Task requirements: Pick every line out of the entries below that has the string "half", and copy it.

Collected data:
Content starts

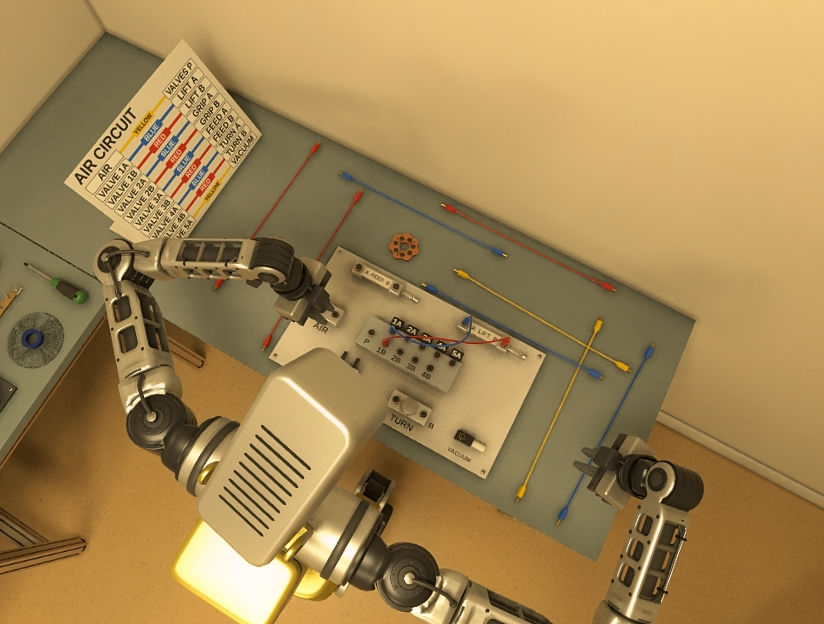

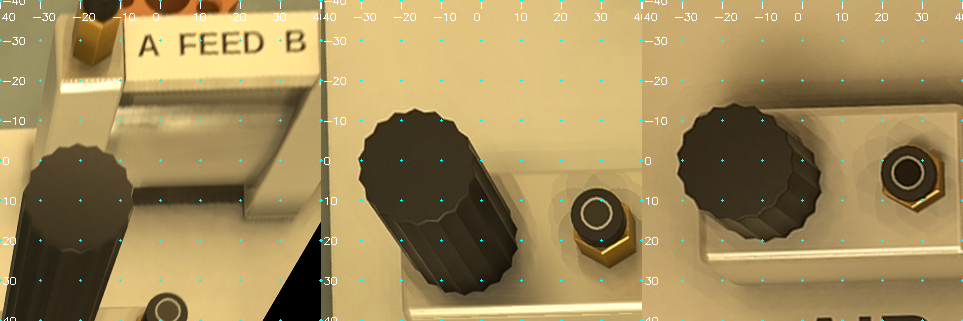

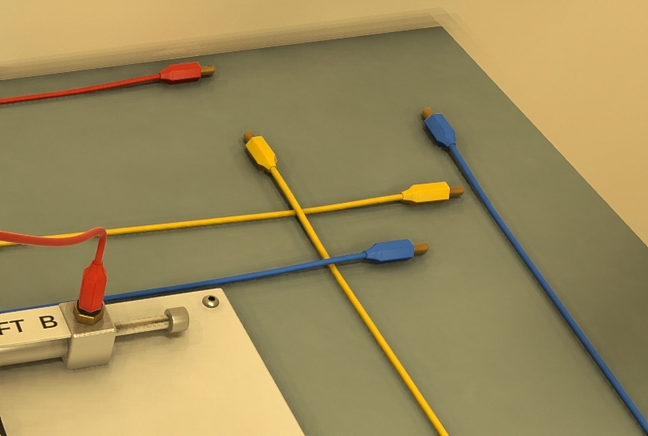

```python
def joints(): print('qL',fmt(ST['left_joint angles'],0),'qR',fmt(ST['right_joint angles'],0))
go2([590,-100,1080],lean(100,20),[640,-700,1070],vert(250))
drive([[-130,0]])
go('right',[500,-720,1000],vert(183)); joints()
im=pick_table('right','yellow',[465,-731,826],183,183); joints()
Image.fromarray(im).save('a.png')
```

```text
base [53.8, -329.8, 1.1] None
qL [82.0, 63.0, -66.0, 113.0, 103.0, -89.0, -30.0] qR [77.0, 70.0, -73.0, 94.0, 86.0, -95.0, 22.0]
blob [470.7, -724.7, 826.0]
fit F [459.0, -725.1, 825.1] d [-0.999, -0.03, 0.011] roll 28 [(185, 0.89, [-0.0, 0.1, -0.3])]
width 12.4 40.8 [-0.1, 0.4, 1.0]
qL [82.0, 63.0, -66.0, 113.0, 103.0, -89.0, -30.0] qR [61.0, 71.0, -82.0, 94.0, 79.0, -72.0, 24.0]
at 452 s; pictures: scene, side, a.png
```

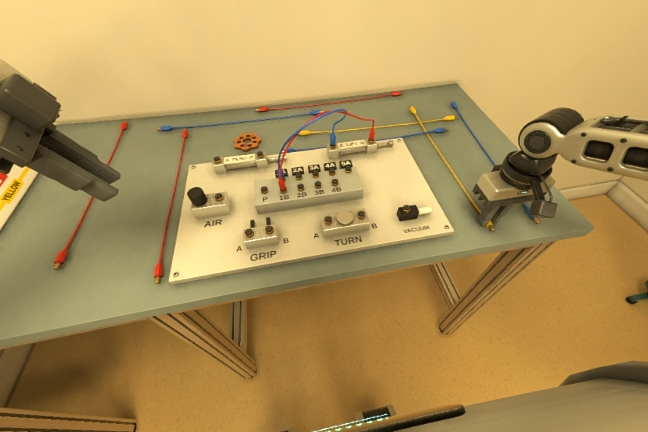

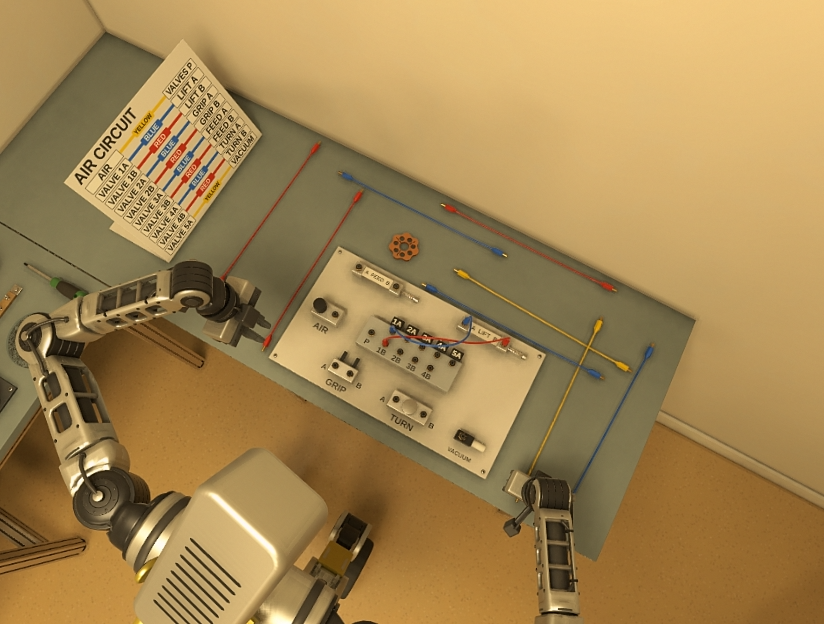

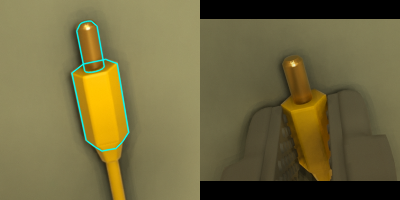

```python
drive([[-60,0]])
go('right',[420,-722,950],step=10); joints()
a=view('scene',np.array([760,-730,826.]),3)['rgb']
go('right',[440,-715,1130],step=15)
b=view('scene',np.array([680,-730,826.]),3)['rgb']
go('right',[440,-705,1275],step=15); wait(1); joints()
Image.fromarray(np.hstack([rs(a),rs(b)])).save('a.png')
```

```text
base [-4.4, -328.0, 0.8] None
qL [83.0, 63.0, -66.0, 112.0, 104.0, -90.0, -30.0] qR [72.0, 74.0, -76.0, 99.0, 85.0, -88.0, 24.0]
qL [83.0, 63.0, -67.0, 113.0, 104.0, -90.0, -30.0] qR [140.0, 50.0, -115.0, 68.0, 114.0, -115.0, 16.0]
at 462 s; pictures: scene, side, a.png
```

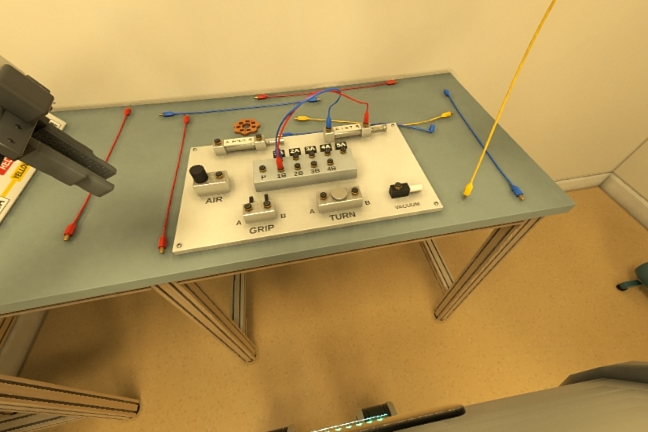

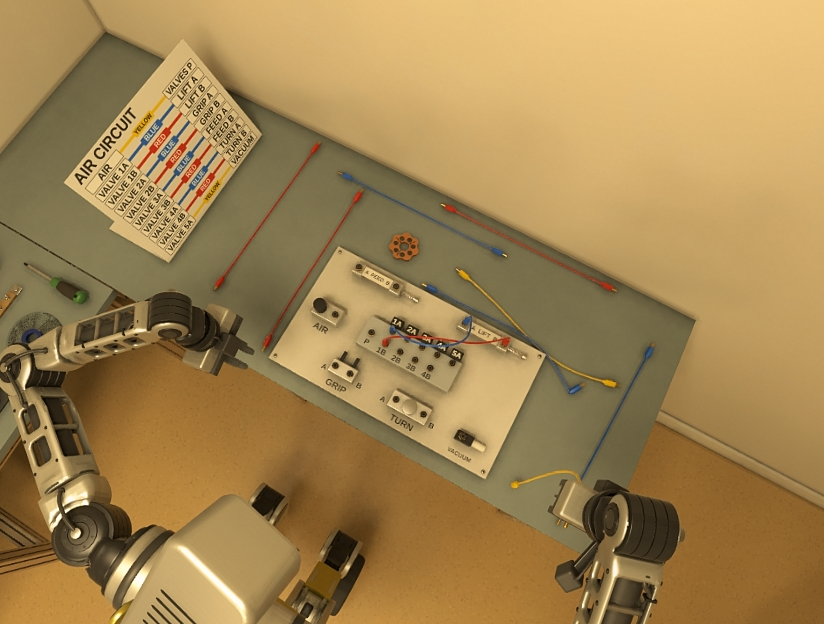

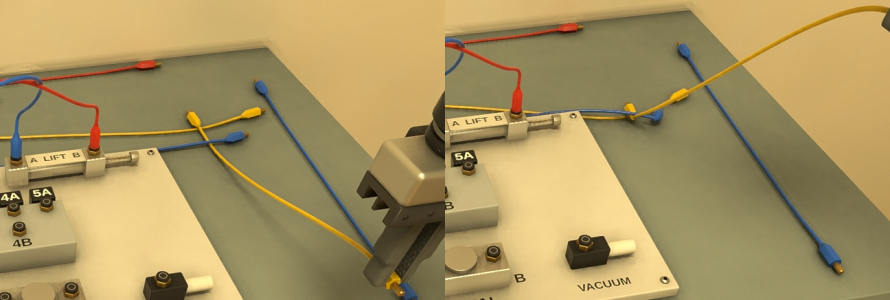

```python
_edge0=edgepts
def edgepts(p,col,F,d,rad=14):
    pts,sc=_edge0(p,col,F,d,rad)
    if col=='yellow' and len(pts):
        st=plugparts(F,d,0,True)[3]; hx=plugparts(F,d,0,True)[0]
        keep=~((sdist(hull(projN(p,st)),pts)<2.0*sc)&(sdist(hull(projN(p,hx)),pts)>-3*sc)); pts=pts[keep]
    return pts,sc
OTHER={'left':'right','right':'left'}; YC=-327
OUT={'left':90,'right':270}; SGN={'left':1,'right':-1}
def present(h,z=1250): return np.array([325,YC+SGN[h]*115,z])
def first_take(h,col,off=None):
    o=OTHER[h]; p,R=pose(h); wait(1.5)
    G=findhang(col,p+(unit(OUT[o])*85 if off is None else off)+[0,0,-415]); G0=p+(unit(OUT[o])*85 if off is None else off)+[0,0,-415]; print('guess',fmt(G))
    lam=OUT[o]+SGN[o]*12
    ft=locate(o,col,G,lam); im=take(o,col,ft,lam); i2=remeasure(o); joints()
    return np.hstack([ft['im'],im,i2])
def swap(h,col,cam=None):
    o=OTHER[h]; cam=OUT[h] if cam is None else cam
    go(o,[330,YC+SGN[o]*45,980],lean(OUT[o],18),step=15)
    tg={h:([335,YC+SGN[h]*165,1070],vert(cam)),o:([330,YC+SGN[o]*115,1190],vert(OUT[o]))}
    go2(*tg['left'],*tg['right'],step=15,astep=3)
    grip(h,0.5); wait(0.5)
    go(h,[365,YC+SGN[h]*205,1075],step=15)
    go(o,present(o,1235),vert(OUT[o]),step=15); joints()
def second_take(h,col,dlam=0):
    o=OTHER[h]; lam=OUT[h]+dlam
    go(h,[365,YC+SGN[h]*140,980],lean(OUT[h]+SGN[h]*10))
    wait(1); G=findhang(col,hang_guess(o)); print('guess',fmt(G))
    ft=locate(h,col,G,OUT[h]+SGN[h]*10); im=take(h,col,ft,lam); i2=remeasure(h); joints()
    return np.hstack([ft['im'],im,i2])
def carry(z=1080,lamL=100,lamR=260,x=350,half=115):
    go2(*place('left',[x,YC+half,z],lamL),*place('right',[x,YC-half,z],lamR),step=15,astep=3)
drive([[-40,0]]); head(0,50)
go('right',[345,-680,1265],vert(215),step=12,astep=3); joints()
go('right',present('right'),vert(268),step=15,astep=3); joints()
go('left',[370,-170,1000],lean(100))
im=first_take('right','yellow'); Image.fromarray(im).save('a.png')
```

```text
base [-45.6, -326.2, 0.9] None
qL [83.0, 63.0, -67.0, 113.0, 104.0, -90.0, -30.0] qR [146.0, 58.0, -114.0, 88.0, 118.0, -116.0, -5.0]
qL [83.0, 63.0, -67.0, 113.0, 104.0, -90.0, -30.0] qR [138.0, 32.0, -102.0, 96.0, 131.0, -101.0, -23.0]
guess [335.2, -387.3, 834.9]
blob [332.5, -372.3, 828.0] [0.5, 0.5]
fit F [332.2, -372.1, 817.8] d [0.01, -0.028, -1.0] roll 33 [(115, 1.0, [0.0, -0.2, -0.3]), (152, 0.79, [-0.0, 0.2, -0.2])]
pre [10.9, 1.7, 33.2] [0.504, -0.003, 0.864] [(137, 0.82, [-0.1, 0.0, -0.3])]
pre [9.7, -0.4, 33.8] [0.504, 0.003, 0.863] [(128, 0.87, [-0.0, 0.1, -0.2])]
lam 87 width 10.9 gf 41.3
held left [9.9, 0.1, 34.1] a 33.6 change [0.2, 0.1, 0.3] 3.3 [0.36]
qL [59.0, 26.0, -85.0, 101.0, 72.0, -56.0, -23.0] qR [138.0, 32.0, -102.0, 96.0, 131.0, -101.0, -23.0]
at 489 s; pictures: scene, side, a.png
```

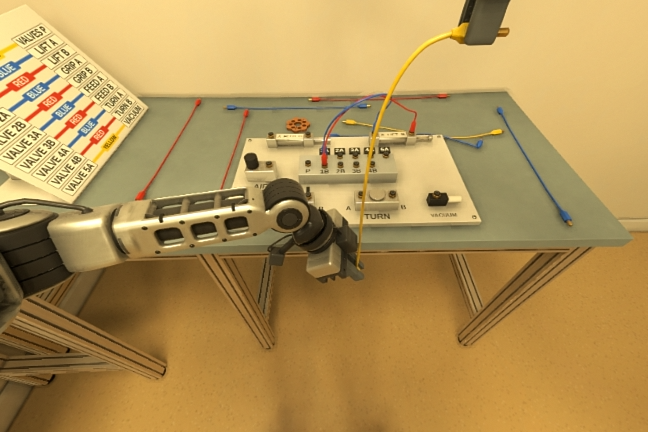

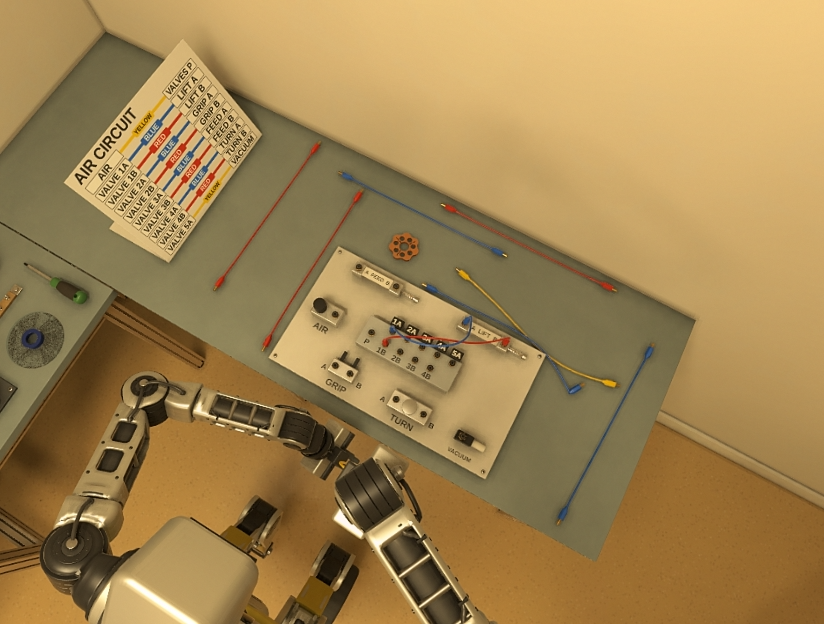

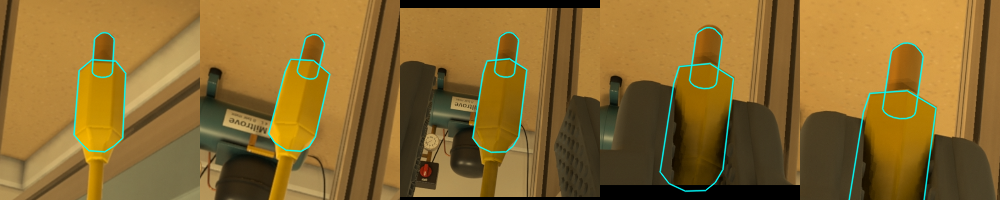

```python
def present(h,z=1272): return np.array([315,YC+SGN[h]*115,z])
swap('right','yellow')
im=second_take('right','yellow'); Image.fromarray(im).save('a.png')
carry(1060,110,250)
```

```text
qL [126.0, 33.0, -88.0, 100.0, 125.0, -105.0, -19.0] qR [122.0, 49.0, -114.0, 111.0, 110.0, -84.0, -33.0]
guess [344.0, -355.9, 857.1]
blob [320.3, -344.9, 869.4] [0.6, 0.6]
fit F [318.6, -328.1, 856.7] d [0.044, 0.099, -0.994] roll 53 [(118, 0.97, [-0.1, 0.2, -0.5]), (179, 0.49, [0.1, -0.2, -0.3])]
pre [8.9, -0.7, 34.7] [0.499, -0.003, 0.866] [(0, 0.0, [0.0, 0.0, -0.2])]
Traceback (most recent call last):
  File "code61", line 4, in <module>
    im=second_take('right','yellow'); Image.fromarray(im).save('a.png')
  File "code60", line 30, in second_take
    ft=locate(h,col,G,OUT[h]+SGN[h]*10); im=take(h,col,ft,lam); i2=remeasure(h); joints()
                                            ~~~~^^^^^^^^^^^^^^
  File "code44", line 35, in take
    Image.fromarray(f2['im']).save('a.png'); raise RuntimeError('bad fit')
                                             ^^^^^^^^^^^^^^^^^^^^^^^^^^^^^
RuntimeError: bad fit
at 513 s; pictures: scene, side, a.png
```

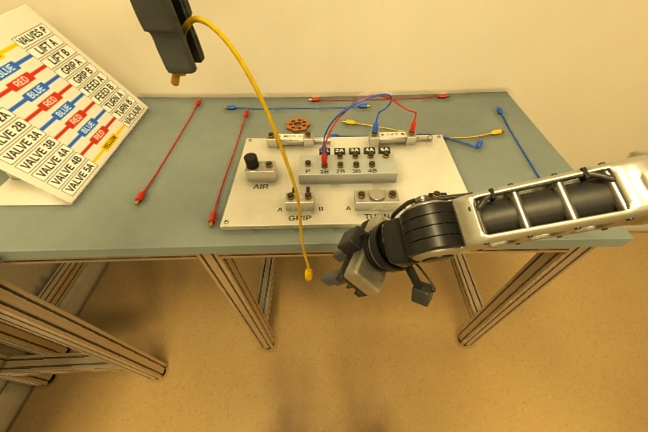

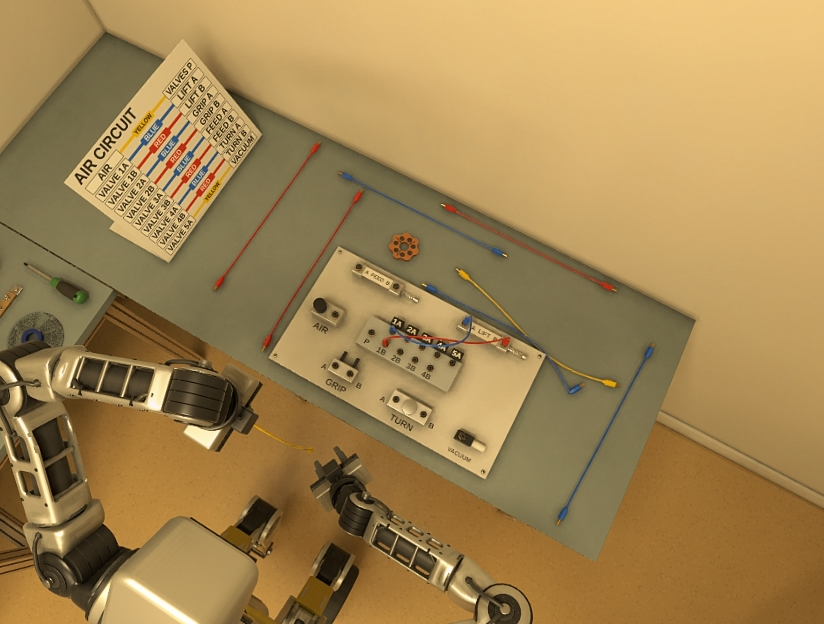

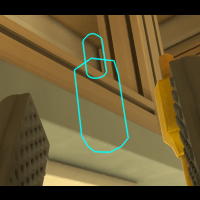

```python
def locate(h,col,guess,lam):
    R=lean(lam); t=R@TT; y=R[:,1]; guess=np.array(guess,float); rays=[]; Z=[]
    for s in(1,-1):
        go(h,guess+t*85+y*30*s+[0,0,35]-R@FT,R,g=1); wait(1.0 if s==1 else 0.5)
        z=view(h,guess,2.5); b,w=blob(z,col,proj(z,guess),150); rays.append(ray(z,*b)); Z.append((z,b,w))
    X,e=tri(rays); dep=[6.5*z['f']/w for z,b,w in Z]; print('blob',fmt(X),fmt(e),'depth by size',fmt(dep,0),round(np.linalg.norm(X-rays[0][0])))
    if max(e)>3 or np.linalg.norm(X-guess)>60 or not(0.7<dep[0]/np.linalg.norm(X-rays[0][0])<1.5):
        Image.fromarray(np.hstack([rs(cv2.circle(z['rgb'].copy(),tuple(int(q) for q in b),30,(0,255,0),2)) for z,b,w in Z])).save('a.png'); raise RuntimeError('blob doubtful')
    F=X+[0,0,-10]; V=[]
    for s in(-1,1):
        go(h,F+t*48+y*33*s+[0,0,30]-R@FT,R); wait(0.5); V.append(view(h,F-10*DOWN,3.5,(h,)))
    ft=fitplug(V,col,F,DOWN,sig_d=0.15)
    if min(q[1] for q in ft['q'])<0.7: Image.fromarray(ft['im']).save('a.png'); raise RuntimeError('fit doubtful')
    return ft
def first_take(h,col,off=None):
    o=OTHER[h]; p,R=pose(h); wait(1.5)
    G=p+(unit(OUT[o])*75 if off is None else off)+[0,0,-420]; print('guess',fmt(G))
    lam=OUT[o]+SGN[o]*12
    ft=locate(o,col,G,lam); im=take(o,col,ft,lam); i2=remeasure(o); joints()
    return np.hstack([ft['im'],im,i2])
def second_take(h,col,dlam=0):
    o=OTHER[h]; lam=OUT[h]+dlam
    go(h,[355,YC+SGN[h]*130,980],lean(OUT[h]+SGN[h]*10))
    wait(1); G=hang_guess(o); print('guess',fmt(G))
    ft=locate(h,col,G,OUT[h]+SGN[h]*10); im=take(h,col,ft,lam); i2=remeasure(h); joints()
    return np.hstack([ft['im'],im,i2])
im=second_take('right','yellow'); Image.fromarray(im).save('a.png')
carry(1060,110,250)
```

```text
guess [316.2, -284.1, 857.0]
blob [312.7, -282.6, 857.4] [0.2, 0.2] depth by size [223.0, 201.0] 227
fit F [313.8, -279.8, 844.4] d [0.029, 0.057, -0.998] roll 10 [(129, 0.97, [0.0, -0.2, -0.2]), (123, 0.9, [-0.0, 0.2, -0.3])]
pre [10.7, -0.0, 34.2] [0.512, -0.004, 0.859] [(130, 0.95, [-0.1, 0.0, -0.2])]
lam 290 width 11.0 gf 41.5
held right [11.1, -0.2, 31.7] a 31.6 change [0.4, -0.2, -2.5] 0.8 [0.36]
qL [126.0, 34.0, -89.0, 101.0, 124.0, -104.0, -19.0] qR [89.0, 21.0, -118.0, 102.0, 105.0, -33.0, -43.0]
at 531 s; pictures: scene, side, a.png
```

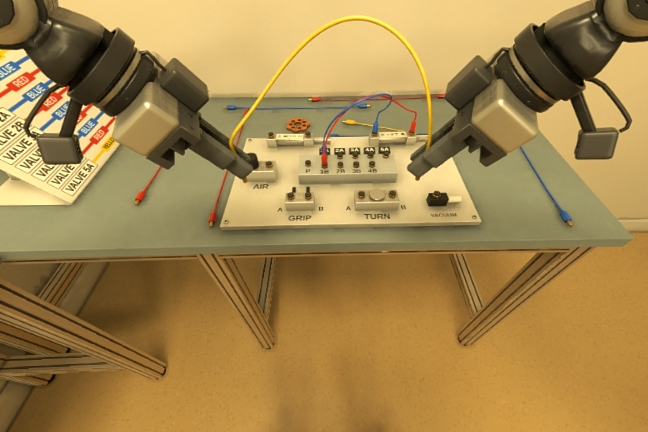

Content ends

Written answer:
def carry(z=1080,lamL=100,lamR=260,x=350,half=115):
    go2(*place('left',[x,YC+half,z],lamL),*place('right',[x,YC-half,z],lamR),step=15,astep=3)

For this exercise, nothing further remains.